Our sample was limited to newborns who required blood tests, avoiding unnecessary invasive procedures. Most of these tests were conducted for routine or minor concerns, such as maternal urinary tract infections, rather than for serious medical conditions. Although the prevalence of severe NNJ (TSB > 250 µmol/L) in our study is consistent with existing estimates for this condition, this sampling limitation should be considered when interpreting the study’s applicability to all newborns.

The selected smartphones were chosen based on availability and reflect commonly used models with different software systems. While the calibration card is designed to correct for variations in camera sensors, we cannot entirely rule out the possibility of bias in the study data due to smartphone variability.

The findings may also be more applicable to newborns with similar skin types to the study population, as Picterus JP’s performance has not been validated for infants with higher melanin content, limiting its generalizability to populations with darker skin tones.

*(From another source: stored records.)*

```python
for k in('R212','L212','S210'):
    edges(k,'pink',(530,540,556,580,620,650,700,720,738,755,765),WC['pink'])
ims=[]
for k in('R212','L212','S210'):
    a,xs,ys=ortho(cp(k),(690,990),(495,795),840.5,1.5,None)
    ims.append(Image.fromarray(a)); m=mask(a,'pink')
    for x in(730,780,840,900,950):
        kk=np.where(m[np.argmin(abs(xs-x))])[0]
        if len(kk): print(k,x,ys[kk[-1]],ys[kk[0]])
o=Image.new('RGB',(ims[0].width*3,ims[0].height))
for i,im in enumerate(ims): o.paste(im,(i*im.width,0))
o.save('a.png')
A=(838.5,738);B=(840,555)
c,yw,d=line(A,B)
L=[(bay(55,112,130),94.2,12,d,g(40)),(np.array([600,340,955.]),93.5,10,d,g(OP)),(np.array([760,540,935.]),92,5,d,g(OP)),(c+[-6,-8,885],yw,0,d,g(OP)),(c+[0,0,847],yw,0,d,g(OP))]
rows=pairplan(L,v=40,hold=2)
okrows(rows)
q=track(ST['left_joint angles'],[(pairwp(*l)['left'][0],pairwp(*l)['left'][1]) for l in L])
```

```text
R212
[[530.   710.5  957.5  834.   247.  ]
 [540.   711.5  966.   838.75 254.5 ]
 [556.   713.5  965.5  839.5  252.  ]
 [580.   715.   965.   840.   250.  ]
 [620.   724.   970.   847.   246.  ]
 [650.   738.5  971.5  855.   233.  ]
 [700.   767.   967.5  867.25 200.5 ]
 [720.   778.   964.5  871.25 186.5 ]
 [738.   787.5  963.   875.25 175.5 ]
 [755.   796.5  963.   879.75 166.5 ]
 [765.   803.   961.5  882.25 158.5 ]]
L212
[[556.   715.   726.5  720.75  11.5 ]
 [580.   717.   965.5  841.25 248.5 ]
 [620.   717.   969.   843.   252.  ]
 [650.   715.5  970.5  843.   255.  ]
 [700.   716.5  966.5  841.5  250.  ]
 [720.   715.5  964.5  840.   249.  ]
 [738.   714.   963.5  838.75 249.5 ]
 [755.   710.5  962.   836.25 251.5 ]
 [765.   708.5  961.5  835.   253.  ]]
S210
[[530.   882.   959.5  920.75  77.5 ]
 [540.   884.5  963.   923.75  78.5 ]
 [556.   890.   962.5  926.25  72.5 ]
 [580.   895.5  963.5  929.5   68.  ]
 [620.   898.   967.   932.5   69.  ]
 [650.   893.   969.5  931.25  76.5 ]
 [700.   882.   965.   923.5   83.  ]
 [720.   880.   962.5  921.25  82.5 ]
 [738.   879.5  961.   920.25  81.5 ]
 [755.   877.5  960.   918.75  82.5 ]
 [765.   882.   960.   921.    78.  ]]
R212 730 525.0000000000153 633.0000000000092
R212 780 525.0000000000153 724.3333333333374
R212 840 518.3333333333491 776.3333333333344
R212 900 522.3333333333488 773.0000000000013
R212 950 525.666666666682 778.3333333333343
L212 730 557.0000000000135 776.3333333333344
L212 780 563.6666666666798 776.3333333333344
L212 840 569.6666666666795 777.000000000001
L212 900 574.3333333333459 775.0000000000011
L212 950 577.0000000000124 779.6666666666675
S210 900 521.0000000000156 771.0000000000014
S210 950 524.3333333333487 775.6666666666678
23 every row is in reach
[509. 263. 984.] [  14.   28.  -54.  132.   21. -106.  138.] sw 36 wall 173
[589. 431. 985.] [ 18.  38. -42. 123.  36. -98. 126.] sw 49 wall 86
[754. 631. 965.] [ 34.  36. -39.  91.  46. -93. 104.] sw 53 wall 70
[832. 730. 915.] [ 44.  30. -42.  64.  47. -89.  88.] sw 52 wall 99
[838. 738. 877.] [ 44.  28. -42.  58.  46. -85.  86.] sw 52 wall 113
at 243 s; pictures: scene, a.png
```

The Kramer scale assessments were performed by highly skilled and experienced professionals in this study. In most healthcare settings, particularly in resource-limited areas, assessments may be conducted by less experienced staff, which could impact the real-world performance of VA methods.

Picterus JP also relies on a stable internet connection, a potential limitation in LMICs where connectivity is often inconsistent. Additionally, the study used smartphones with relatively high-resolution cameras, which may not reflect the technology available in more disadvantaged populations. These factors could limit its applicability in these settings. To ensure broader and equitable access, Picterus JP should be compatible with a wider range of smartphones and function reliably with limited or no internet connectivity. Addressing these challenges will help mitigate digital inequalities and enhance the device’s scalability.

Future Research

This study underscores the potential of mHealth technologies like Picterus JP to enhance NNJ screening across diverse populations. Key considerations and future directions include:

1. Accuracy enhancement: Refine the image quality algorithm to better handle higher TSB levels.

2. Diverse validation: Test the device on a wider range of skin types, especially those with higher melanin content.

3. Implementation: Evaluate the feasibility of integrating Picterus JP into health systems, focusing on its impact on reducing NNJ-related morbidity and mortality.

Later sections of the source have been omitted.